Science and Tech


Illinois Town's $13 Million Water System Will Bypass Forever Chemicals

PFAS chemicals, which don't degrade over time, have been used in consumer products since the 1950s and are linked to harmful health effects.
Posted at 8:02 PM, Sep 08, 2022

Freeport is a small industrial city of 24,000 in northwest Illinois. For a price tag of $13 million, it's building a new water system to tap deep into new, uncontaminated water sources.

"The most important room is the filter room," said Rob Boyer, Freeport public works director, while visiting the construction site. "It is designed to produce approximately 2 million gallons per day of potable drinking water." 

Boyer says when the "enormous" project is completed sometime in 2023, the city's drinking water will be entirely free of so-called forever chemicals.

"This is critical to life and health issues in the city and for its residents, and that's why it's prioritized," Boyer said, noting that there's no contamination in the source water where the new well and plant are being built.

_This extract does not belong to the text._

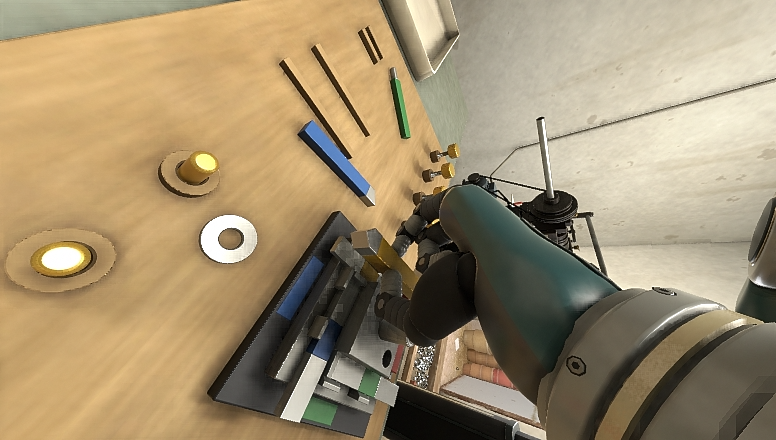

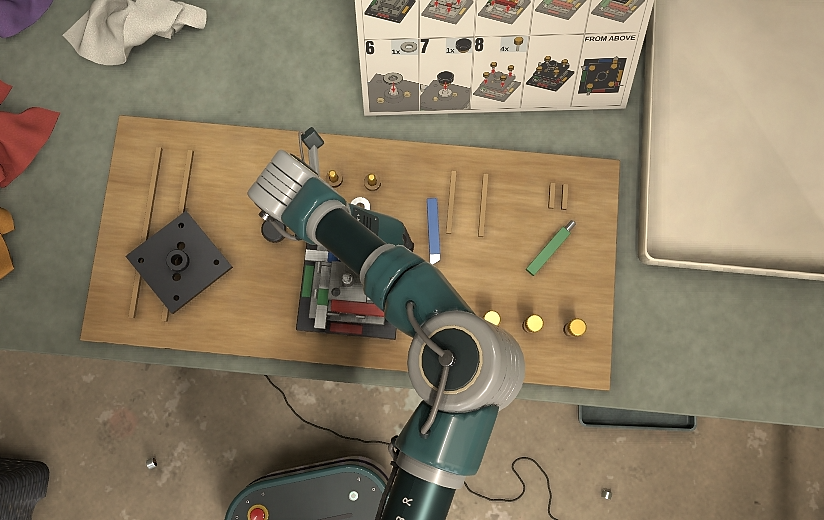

About 10 years ago, the EPA found high levels of forever chemicals in two wells that produced about a third of Freeport's drinking water.  

Boyer says he can only speculate what the source of the contamination could have been, but that speculation points him to the prevalence of industry in general there.

Per- and polyfluoroalkyl substances, or PFAS, are nicknamed forever chemicals because they don't degrade over time. This group of human-made chemicals have been used in many consumer and industrial products since the 1950s.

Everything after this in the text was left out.